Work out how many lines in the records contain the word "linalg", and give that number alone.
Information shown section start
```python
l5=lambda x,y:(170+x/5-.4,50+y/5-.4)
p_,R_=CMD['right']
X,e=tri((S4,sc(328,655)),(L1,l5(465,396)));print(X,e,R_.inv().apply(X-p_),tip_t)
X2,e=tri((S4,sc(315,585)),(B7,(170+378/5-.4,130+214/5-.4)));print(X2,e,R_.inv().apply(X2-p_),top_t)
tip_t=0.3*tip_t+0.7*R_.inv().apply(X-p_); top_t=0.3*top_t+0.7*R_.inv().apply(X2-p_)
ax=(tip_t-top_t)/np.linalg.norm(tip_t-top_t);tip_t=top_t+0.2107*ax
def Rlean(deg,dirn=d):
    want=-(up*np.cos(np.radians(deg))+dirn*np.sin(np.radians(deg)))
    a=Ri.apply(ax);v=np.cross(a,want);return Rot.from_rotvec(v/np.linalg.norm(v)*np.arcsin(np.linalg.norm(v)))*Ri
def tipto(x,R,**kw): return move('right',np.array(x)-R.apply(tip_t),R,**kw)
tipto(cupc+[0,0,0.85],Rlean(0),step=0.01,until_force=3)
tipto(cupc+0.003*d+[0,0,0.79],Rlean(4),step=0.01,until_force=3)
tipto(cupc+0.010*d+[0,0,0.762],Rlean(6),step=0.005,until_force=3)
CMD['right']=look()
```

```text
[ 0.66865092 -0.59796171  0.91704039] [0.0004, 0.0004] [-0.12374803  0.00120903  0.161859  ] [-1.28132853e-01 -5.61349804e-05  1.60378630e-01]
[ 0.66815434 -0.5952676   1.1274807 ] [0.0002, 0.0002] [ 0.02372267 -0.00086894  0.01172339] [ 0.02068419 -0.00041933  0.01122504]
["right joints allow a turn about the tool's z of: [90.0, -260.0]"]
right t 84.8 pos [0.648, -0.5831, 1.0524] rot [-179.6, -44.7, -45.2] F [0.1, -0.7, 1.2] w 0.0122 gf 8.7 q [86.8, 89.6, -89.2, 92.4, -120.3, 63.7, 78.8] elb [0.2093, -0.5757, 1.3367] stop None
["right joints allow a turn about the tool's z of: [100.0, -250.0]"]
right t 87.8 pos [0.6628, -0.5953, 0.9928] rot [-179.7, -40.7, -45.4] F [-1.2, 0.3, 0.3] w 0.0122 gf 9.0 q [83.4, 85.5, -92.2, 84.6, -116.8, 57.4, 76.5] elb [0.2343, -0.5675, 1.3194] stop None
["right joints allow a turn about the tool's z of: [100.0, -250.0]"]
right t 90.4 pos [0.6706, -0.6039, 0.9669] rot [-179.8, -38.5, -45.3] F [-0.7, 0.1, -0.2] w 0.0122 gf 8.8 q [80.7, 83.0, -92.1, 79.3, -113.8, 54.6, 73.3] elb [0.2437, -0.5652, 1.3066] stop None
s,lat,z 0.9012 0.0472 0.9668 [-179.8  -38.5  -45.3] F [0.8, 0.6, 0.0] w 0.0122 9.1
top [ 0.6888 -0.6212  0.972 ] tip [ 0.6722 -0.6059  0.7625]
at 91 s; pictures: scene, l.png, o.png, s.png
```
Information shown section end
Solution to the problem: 2